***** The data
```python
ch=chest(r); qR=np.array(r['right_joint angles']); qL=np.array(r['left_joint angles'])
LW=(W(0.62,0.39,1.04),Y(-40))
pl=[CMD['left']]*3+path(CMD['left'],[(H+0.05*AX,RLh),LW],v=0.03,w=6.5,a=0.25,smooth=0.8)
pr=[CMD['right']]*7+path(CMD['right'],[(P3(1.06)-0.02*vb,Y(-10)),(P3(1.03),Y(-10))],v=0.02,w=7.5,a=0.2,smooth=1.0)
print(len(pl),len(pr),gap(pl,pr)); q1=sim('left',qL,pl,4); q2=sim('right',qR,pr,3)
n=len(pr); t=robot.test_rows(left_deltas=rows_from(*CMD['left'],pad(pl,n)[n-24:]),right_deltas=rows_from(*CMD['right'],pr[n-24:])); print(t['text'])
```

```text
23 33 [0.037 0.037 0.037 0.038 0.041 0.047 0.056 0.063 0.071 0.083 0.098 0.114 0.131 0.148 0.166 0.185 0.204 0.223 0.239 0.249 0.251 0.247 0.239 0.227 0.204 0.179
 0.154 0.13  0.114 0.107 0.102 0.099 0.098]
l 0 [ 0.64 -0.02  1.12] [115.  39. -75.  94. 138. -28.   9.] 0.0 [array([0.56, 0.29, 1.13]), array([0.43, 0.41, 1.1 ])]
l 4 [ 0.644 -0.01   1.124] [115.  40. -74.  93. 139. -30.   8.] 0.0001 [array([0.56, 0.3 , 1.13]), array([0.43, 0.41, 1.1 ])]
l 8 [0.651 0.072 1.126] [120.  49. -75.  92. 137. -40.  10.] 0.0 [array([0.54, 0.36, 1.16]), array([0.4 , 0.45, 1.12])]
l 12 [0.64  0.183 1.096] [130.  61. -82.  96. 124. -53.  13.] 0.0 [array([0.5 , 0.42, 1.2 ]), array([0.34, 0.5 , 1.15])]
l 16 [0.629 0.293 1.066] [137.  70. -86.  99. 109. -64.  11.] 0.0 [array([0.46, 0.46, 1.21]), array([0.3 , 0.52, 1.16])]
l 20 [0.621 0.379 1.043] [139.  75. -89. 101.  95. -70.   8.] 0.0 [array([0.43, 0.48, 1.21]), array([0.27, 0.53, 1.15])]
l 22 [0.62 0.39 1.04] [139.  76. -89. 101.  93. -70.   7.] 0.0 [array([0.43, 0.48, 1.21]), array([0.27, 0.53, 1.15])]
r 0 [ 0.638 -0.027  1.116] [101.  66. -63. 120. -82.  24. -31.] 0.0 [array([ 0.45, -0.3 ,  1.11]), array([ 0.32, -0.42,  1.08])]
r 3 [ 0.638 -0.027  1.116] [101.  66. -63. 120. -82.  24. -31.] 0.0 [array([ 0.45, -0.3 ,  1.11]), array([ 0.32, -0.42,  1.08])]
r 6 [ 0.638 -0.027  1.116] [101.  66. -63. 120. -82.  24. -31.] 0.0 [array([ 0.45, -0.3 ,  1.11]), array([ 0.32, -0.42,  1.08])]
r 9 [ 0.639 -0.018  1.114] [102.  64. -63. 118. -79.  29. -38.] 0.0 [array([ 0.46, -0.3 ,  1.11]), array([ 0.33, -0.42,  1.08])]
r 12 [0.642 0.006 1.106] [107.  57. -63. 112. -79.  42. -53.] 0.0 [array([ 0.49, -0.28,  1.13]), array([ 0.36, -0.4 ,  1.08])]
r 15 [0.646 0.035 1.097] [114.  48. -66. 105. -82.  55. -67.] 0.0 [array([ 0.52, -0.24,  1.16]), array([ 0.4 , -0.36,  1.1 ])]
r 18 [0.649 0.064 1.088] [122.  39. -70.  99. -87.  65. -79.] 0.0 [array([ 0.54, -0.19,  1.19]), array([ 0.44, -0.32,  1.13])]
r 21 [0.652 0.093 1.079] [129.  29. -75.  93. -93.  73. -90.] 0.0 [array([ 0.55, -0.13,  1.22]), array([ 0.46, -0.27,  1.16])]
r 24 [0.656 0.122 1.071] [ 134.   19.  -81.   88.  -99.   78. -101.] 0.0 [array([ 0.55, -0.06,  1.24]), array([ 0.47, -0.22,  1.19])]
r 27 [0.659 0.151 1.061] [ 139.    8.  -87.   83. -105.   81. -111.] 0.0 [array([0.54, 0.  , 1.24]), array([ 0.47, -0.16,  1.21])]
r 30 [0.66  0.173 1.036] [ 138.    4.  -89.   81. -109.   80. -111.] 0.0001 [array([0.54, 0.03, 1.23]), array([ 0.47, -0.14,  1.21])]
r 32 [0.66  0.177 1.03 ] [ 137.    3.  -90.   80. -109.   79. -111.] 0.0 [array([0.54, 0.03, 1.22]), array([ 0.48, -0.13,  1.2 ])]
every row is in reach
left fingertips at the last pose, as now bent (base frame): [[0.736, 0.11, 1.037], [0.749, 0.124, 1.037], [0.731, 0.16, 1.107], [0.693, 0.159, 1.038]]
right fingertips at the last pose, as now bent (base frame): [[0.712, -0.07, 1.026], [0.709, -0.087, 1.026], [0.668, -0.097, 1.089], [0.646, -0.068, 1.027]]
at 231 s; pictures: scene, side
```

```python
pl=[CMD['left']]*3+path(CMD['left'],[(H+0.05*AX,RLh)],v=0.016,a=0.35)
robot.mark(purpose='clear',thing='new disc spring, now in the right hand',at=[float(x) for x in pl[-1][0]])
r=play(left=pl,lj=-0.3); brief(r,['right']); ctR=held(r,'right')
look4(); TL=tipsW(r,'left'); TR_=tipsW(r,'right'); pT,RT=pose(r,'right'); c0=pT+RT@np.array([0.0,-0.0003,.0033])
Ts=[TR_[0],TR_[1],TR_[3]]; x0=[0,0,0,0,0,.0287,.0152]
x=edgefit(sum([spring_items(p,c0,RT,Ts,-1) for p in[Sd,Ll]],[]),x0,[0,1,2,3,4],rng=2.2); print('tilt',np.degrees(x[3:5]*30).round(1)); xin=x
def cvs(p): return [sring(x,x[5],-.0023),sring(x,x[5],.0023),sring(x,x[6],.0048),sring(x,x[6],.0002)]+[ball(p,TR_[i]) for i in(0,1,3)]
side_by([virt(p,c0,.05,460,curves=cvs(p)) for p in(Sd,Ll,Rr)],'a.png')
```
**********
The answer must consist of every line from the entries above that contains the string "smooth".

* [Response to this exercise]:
pl=[CMD['left']]*3+path(CMD['left'],[(H+0.05*AX,RLh),LW],v=0.03,w=6.5,a=0.25,smooth=0.8)
pr=[CMD['right']]*7+path(CMD['right'],[(P3(1.06)-0.02*vb,Y(-10)),(P3(1.03),Y(-10))],v=0.02,w=7.5,a=0.2,smooth=1.0)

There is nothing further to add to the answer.